Leopold further noted that Jűrgenson received ‘huge” publicity, although many of the journalists reported it with a certain skepticism. “But at the same time, they could not hide from the inexplicable experience at Friedel’s house along with a group of colleagues and witnesses who claimed to hear voices from close relatives, dead for several years.”

It is difficult for the reader to fully appreciate the communication as Leopold continually mentions or quotes the indistinct, soft, garbled and fragmentary nature of the voices, often left to the interpretation of the listener. Nearly all the messages come across as gobbledygook, few of them making any sense, although Jűrgenson seems to have been able to interpret many of them, due in part to his ability to speak many languages and to his finely tuned musical ears in addition to what seems to have been clairvoyant abilities. Leopold states that there are about two-thousand recordings in Jűrgenson’s collection, about a third of the total “characterized by clear text and unmistakable communications that can be understood without any doubt by all who possess normal hearing.”  Nevertheless, the examples provided in the book will not likely help the non-believer move from a skeptical perch or even the deeply religious person give up his or her idea of heaven and hell.  One of the communicators was said to be Hitler and the only thing he had to say that made sense to me was that “we lived in the deepest confusion.”

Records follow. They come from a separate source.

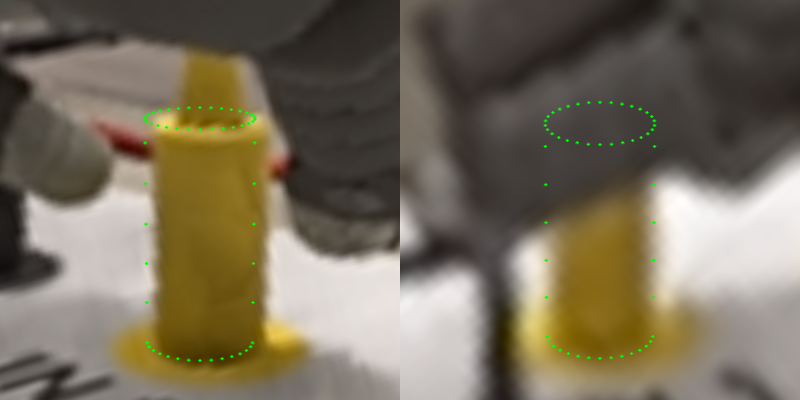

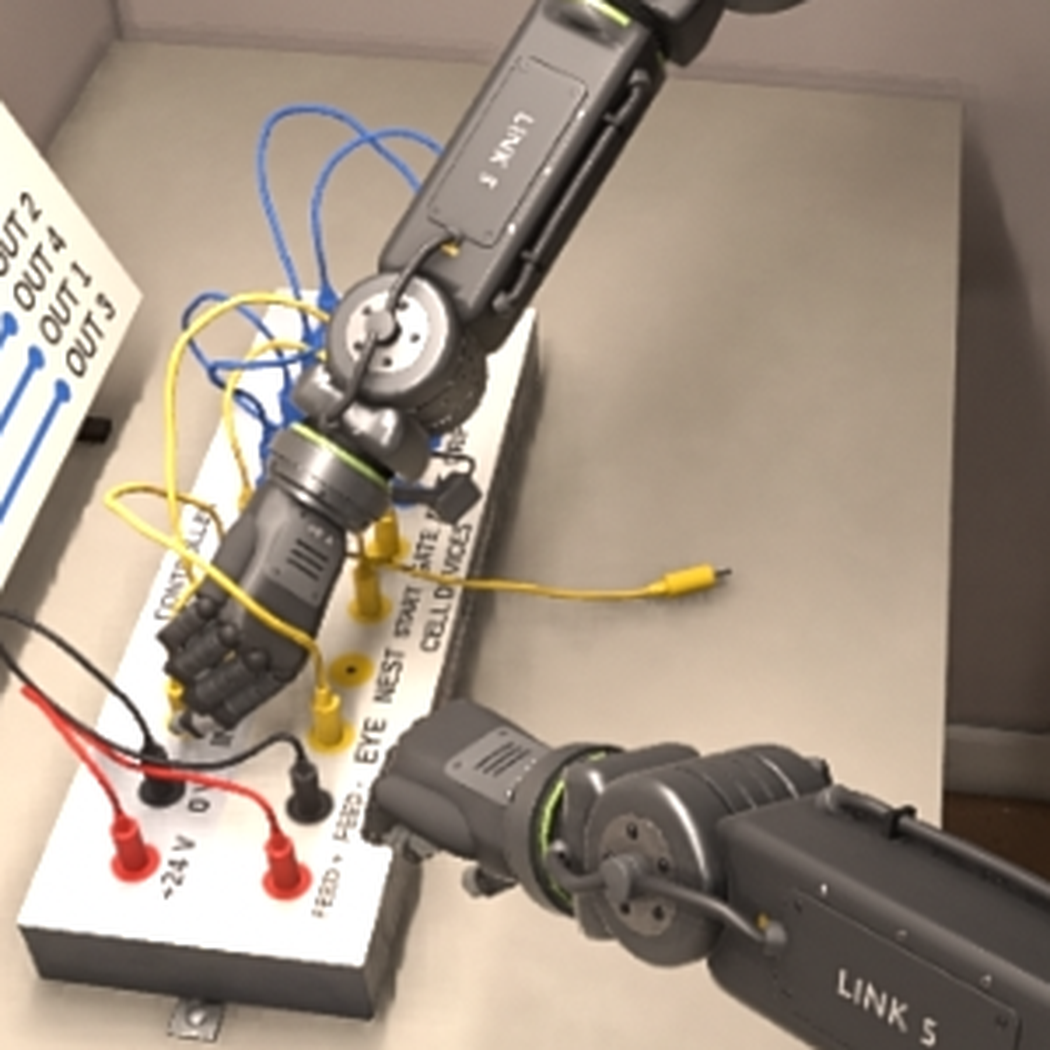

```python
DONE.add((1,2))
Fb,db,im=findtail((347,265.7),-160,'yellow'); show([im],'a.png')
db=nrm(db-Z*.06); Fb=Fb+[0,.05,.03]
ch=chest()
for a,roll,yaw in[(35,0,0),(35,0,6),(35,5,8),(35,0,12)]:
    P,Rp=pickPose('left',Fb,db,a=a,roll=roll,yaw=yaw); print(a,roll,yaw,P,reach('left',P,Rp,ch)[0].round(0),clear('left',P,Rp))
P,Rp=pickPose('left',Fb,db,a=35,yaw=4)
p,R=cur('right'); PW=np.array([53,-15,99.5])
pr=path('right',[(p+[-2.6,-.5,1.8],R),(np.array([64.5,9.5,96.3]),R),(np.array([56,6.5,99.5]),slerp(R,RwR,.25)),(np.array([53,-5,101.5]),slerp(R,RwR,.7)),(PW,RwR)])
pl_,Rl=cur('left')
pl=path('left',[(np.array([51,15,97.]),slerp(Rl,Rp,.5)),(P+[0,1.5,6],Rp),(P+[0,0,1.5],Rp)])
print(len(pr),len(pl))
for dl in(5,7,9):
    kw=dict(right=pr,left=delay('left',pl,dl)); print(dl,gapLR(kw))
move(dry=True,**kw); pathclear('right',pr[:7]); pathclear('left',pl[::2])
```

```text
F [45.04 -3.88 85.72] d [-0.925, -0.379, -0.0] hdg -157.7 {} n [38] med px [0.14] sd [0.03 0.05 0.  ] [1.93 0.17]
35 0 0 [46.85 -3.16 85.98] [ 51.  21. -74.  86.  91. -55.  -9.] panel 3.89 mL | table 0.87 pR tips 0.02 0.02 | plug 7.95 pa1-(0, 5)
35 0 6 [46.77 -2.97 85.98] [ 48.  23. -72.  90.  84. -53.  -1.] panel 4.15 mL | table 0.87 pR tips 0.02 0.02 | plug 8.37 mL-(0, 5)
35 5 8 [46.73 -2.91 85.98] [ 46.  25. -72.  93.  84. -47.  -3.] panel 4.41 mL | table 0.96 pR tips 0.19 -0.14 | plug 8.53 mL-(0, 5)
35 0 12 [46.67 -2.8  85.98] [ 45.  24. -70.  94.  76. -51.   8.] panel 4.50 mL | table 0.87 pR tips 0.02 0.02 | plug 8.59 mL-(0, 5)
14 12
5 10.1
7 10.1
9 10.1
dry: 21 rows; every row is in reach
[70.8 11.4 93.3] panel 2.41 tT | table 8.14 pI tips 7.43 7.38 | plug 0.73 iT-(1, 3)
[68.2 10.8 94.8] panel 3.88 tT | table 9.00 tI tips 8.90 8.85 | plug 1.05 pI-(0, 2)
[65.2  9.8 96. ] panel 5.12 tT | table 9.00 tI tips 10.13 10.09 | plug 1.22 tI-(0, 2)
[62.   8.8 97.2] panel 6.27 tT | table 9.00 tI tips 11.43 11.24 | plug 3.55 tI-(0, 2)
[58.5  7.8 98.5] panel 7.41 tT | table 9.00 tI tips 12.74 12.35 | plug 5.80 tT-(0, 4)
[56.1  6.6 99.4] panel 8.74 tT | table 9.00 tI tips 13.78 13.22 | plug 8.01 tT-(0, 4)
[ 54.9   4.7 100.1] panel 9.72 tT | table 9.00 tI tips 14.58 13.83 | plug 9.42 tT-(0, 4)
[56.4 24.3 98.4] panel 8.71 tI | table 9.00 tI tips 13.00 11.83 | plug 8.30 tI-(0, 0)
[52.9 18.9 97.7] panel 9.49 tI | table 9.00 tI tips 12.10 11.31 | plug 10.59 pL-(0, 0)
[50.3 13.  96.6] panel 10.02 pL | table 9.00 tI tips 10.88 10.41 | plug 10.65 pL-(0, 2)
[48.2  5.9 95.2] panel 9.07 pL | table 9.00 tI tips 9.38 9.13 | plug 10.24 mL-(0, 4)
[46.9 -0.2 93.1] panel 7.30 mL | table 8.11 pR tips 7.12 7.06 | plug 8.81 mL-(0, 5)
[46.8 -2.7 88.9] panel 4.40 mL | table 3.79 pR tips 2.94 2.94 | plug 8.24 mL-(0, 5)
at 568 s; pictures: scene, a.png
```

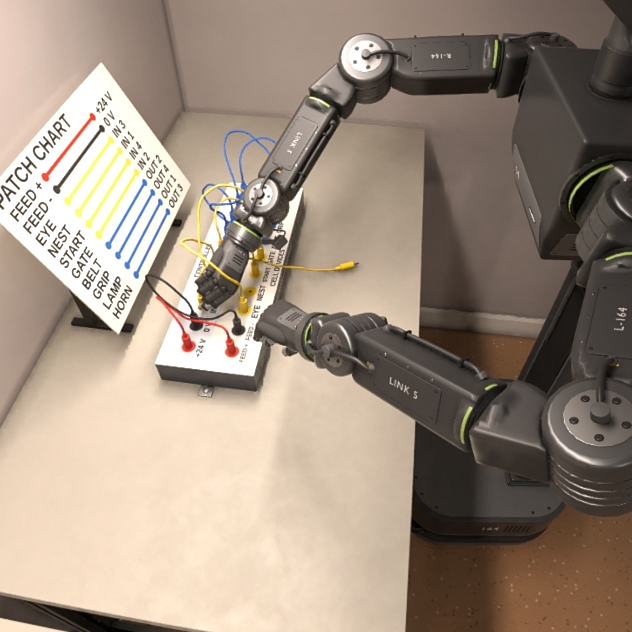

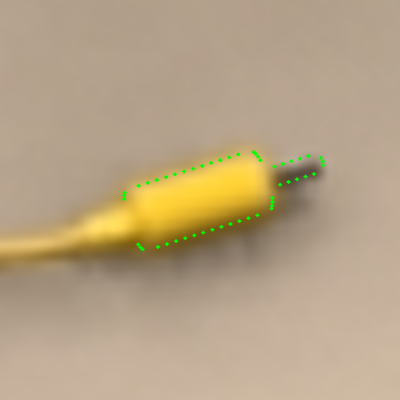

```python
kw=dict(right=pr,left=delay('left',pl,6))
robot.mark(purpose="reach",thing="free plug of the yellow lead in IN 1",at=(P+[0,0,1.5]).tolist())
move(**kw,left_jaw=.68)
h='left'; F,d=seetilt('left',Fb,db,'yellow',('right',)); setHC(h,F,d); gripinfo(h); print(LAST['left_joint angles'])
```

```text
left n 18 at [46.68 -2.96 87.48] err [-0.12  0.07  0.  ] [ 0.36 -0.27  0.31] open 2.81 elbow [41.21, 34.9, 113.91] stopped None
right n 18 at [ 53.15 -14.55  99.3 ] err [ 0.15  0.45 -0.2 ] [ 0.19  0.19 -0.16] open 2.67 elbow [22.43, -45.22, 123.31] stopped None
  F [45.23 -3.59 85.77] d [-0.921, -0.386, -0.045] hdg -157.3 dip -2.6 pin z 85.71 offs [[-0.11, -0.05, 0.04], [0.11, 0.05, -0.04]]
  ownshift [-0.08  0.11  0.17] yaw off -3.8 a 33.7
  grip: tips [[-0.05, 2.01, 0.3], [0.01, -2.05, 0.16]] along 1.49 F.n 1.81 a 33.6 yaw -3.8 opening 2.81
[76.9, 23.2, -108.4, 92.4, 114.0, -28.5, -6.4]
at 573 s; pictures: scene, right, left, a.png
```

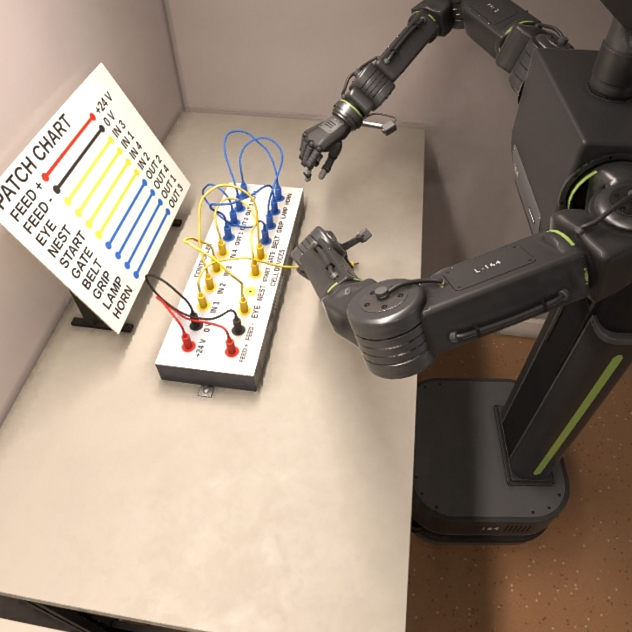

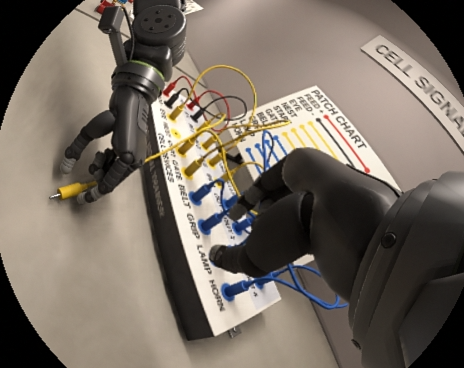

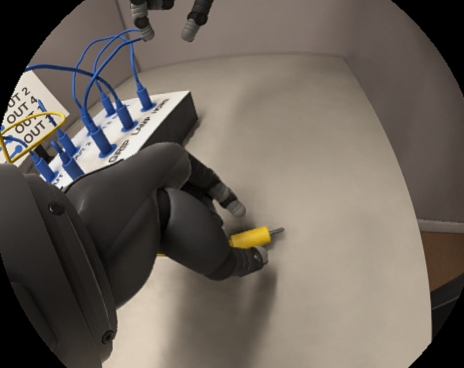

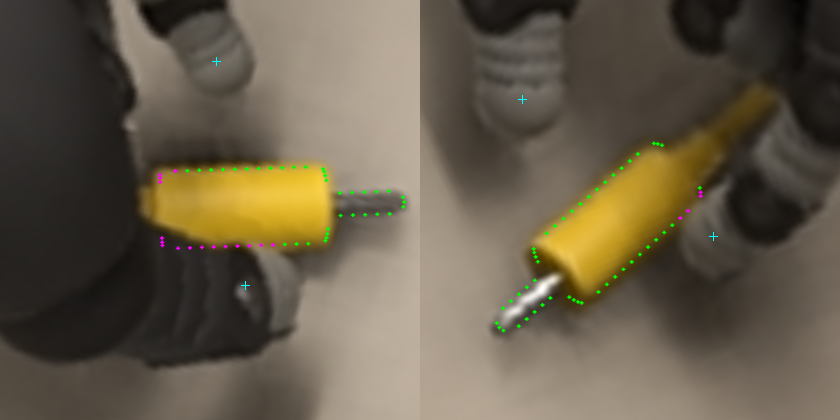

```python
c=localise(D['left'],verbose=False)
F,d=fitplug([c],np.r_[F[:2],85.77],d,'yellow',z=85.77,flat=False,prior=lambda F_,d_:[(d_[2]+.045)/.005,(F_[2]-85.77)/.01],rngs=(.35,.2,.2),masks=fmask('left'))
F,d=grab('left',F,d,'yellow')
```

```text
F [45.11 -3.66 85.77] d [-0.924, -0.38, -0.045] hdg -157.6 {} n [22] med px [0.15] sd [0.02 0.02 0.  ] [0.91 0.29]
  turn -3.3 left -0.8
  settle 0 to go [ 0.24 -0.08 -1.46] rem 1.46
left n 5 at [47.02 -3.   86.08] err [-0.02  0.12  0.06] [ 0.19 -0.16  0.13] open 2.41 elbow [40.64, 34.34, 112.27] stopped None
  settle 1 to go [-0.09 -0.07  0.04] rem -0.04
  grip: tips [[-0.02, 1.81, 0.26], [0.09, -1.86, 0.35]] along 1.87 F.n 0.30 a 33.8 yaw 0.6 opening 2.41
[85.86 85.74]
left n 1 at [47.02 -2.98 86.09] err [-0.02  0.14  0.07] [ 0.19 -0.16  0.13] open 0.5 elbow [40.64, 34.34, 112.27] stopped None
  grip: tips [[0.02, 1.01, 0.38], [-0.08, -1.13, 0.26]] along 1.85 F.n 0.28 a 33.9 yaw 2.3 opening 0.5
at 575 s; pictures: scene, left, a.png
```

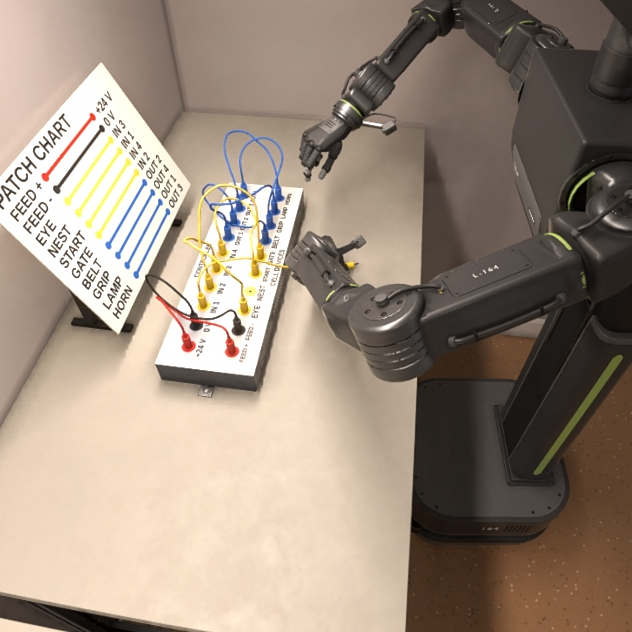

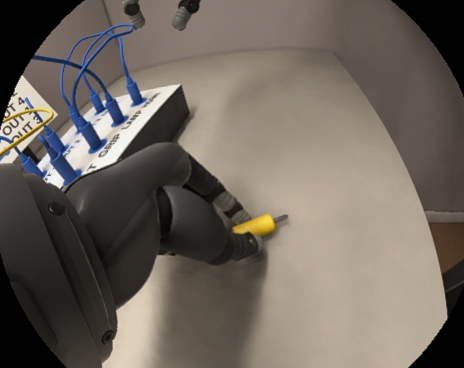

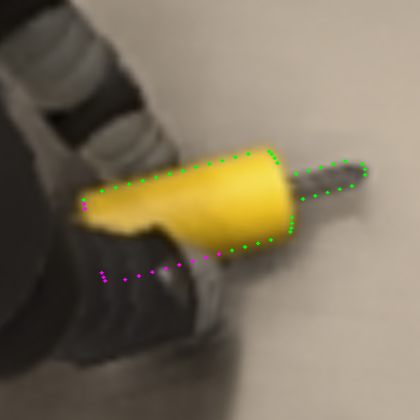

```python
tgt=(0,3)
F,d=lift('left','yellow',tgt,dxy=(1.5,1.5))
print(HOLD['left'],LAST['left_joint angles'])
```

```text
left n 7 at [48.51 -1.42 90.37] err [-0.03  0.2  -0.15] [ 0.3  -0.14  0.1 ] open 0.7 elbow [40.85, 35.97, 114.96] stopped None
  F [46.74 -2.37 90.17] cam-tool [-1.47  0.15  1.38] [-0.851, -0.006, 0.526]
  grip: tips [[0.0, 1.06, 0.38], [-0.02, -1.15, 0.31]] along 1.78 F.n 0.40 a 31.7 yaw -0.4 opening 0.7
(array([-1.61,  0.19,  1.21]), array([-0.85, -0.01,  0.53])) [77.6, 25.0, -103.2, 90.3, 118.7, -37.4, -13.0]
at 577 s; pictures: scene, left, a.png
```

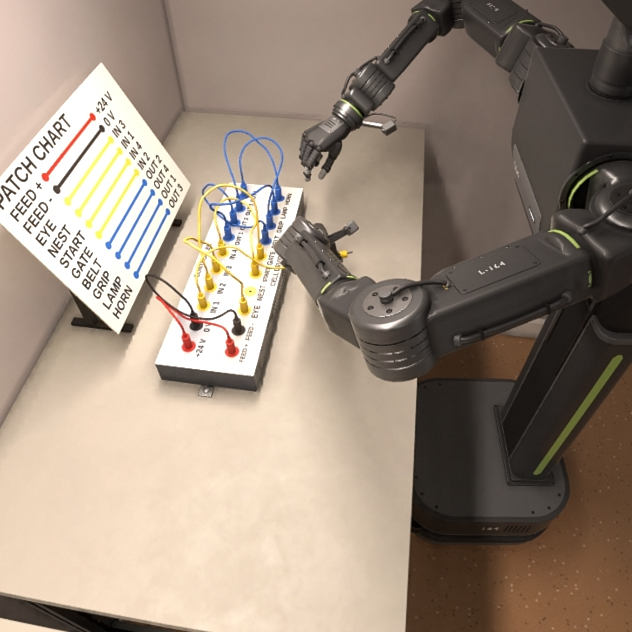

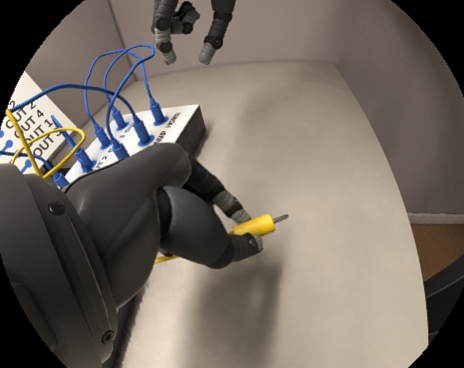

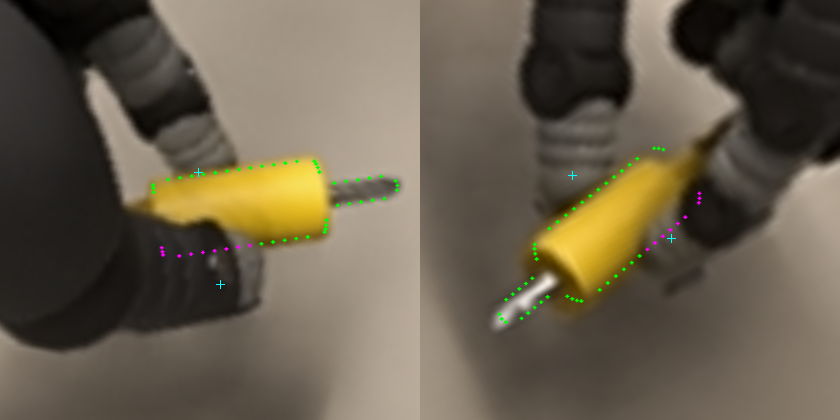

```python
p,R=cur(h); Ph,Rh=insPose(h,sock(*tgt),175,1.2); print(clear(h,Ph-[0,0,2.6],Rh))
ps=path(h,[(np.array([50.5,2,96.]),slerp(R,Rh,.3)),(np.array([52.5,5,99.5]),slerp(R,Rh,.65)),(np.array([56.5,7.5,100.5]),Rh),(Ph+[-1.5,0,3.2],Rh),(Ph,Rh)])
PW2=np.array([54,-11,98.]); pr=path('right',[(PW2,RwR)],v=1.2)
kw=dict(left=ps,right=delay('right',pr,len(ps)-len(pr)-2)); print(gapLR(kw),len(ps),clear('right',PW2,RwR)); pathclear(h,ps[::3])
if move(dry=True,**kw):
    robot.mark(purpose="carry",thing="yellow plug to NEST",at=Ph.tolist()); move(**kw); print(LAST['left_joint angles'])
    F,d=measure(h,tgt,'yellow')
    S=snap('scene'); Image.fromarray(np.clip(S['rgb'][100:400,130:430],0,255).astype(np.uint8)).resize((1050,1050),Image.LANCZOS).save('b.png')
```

A very interesting chapter has to do with Jűrgenson’s art work and film-making in Pompeii and his talks with Pope Paul VI about the EVP voices and other matters. In his conversations with Jurgenson, the pope is quoted: “We are following your research with great interest. We have also our own research on this topic. This is not contrary to the Church. We know that between death and resurrection there is another sphere of existence, a post-Earthly existence…We have an open mind on all issues that are not contrary to the teachings of Christ.”

Although he had no doubt about the honesty and integrity of Jűrgenson, author Leopold struggled to reconcile the gibberish he could hear with the profound interpretations by Jűrgenson.  Before writing the book in 2014, he began his own experimentations with EVP. “On Friday, September 7, 2012, I received a greeting from my wife Mona who passed away on July 15, 2010,” he explains. “I identified the voice immediately but took several safety precautions straightaway to avoid the worst trap: self-suggestion and wishful thinking. For me, there is no doubt that the voice belongs to Mona. It is unbelievable and it hit me very hard when I heard her.”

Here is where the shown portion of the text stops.